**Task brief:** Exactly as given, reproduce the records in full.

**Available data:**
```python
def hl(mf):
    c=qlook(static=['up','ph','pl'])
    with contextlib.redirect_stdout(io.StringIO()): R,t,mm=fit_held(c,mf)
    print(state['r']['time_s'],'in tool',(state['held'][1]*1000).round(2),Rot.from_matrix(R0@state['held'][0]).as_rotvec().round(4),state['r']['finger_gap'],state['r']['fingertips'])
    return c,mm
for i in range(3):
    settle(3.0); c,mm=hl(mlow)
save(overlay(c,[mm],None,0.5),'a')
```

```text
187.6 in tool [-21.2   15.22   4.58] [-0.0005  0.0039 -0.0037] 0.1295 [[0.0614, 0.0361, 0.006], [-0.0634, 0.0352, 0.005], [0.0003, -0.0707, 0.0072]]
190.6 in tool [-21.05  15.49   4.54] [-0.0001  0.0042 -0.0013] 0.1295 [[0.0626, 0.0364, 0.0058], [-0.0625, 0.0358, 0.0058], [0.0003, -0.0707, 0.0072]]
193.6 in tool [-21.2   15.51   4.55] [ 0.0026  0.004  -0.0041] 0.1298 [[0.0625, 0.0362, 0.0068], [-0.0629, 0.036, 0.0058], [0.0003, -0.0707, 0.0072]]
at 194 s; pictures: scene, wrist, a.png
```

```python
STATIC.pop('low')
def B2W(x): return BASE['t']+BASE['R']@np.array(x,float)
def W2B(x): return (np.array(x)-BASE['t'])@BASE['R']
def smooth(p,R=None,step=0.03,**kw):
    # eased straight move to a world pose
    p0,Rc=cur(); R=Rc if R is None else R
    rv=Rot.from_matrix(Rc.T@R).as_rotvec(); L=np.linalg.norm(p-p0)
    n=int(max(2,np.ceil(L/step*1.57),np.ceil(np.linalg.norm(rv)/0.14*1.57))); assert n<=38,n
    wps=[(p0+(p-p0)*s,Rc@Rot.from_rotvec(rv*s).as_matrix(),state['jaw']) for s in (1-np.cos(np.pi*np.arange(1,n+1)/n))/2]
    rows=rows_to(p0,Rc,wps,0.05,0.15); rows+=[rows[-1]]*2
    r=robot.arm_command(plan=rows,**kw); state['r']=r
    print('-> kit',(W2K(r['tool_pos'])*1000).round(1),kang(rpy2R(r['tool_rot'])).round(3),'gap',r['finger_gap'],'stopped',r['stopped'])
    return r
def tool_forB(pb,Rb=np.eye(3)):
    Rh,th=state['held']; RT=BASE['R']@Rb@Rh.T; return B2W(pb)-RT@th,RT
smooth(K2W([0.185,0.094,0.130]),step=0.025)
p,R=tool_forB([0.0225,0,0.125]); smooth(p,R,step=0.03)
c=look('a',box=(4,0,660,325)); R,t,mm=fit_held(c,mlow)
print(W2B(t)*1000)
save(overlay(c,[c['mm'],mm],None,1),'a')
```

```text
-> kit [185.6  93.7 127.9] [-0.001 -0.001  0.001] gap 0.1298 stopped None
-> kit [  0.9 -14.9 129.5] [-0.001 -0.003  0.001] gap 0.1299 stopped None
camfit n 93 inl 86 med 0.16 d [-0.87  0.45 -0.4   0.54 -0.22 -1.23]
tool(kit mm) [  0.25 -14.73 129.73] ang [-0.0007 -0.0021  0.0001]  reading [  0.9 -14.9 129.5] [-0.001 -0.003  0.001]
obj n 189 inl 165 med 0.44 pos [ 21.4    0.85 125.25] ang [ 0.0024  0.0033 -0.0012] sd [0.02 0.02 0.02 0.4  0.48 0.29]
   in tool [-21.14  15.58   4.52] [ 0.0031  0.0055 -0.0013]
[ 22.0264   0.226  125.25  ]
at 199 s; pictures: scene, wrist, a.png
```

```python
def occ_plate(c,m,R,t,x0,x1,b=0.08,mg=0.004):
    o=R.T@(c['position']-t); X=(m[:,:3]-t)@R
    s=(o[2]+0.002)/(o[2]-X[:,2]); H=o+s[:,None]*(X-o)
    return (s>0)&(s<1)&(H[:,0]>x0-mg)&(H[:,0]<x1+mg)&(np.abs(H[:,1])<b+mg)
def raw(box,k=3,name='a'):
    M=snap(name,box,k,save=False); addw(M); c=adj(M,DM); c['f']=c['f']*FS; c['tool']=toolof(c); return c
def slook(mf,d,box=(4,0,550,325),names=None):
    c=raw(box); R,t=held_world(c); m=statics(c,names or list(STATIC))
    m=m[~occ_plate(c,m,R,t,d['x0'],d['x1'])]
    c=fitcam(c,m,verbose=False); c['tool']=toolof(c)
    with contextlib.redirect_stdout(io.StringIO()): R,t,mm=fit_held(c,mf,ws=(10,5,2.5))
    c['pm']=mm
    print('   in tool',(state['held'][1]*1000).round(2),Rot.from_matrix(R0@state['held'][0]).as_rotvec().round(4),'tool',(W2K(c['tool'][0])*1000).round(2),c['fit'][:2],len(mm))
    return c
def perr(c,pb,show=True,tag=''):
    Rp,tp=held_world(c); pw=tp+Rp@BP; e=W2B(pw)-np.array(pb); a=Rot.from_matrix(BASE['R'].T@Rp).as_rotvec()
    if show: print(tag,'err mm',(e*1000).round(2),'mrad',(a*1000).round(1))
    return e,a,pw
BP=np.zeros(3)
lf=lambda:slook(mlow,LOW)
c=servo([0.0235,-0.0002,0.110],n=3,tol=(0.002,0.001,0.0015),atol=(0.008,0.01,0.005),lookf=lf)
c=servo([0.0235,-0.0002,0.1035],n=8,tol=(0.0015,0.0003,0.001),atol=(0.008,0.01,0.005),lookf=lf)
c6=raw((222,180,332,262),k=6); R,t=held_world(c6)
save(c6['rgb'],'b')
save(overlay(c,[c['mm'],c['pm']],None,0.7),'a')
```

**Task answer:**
```python
def hl(mf):
    c=qlook(static=['up','ph','pl'])
    with contextlib.redirect_stdout(io.StringIO()): R,t,mm=fit_held(c,mf)
    print(state['r']['time_s'],'in tool',(state['held'][1]*1000).round(2),Rot.from_matrix(R0@state['held'][0]).as_rotvec().round(4),state['r']['finger_gap'],state['r']['fingertips'])
    return c,mm
for i in range(3):
    settle(3.0); c,mm=hl(mlow)
save(overlay(c,[mm],None,0.5),'a')
```

```text
187.6 in tool [-21.2   15.22   4.58] [-0.0005  0.0039 -0.0037] 0.1295 [[0.0614, 0.0361, 0.006], [-0.0634, 0.0352, 0.005], [0.0003, -0.0707, 0.0072]]
190.6 in tool [-21.05  15.49   4.54] [-0.0001  0.0042 -0.0013] 0.1295 [[0.0626, 0.0364, 0.0058], [-0.0625, 0.0358, 0.0058], [0.0003, -0.0707, 0.0072]]
193.6 in tool [-21.2   15.51   4.55] [ 0.0026  0.004  -0.0041] 0.1298 [[0.0625, 0.0362, 0.0068], [-0.0629, 0.036, 0.0058], [0.0003, -0.0707, 0.0072]]
at 194 s; pictures: scene, wrist, a.png
```

```python
STATIC.pop('low')
def B2W(x): return BASE['t']+BASE['R']@np.array(x,float)
def W2B(x): return (np.array(x)-BASE['t'])@BASE['R']
def smooth(p,R=None,step=0.03,**kw):
    # eased straight move to a world pose
    p0,Rc=cur(); R=Rc if R is None else R
    rv=Rot.from_matrix(Rc.T@R).as_rotvec(); L=np.linalg.norm(p-p0)
    n=int(max(2,np.ceil(L/step*1.57),np.ceil(np.linalg.norm(rv)/0.14*1.57))); assert n<=38,n
    wps=[(p0+(p-p0)*s,Rc@Rot.from_rotvec(rv*s).as_matrix(),state['jaw']) for s in (1-np.cos(np.pi*np.arange(1,n+1)/n))/2]
    rows=rows_to(p0,Rc,wps,0.05,0.15); rows+=[rows[-1]]*2
    r=robot.arm_command(plan=rows,**kw); state['r']=r
    print('-> kit',(W2K(r['tool_pos'])*1000).round(1),kang(rpy2R(r['tool_rot'])).round(3),'gap',r['finger_gap'],'stopped',r['stopped'])
    return r
def tool_forB(pb,Rb=np.eye(3)):
    Rh,th=state['held']; RT=BASE['R']@Rb@Rh.T; return B2W(pb)-RT@th,RT
smooth(K2W([0.185,0.094,0.130]),step=0.025)
p,R=tool_forB([0.0225,0,0.125]); smooth(p,R,step=0.03)
c=look('a',box=(4,0,660,325)); R,t,mm=fit_held(c,mlow)
print(W2B(t)*1000)
save(overlay(c,[c['mm'],mm],None,1),'a')
```

```text
-> kit [185.6  93.7 127.9] [-0.001 -0.001  0.001] gap 0.1298 stopped None
-> kit [  0.9 -14.9 129.5] [-0.001 -0.003  0.001] gap 0.1299 stopped None
camfit n 93 inl 86 med 0.16 d [-0.87  0.45 -0.4   0.54 -0.22 -1.23]
tool(kit mm) [  0.25 -14.73 129.73] ang [-0.0007 -0.0021  0.0001]  reading [  0.9 -14.9 129.5] [-0.001 -0.003  0.001]
obj n 189 inl 165 med 0.44 pos [ 21.4    0.85 125.25] ang [ 0.0024  0.0033 -0.0012] sd [0.02 0.02 0.02 0.4  0.48 0.29]
   in tool [-21.14  15.58   4.52] [ 0.0031  0.0055 -0.0013]
[ 22.0264   0.226  125.25  ]
at 199 s; pictures: scene, wrist, a.png
```

```python
def occ_plate(c,m,R,t,x0,x1,b=0.08,mg=0.004):
    o=R.T@(c['position']-t); X=(m[:,:3]-t)@R
    s=(o[2]+0.002)/(o[2]-X[:,2]); H=o+s[:,None]*(X-o)
    return (s>0)&(s<1)&(H[:,0]>x0-mg)&(H[:,0]<x1+mg)&(np.abs(H[:,1])<b+mg)
def raw(box,k=3,name='a'):
    M=snap(name,box,k,save=False); addw(M); c=adj(M,DM); c['f']=c['f']*FS; c['tool']=toolof(c); return c
def slook(mf,d,box=(4,0,550,325),names=None):
    c=raw(box); R,t=held_world(c); m=statics(c,names or list(STATIC))
    m=m[~occ_plate(c,m,R,t,d['x0'],d['x1'])]
    c=fitcam(c,m,verbose=False); c['tool']=toolof(c)
    with contextlib.redirect_stdout(io.StringIO()): R,t,mm=fit_held(c,mf,ws=(10,5,2.5))
    c['pm']=mm
    print('   in tool',(state['held'][1]*1000).round(2),Rot.from_matrix(R0@state['held'][0]).as_rotvec().round(4),'tool',(W2K(c['tool'][0])*1000).round(2),c['fit'][:2],len(mm))
    return c
def perr(c,pb,show=True,tag=''):
    Rp,tp=held_world(c); pw=tp+Rp@BP; e=W2B(pw)-np.array(pb); a=Rot.from_matrix(BASE['R'].T@Rp).as_rotvec()
    if show: print(tag,'err mm',(e*1000).round(2),'mrad',(a*1000).round(1))
    return e,a,pw
BP=np.zeros(3)
lf=lambda:slook(mlow,LOW)
c=servo([0.0235,-0.0002,0.110],n=3,tol=(0.002,0.001,0.0015),atol=(0.008,0.01,0.005),lookf=lf)
c=servo([0.0235,-0.0002,0.1035],n=8,tol=(0.0015,0.0003,0.001),atol=(0.008,0.01,0.005),lookf=lf)
c6=raw((222,180,332,262),k=6); R,t=held_world(c6)
save(c6['rgb'],'b')
save(overlay(c,[c['mm'],c['pm']],None,0.7),'a')
```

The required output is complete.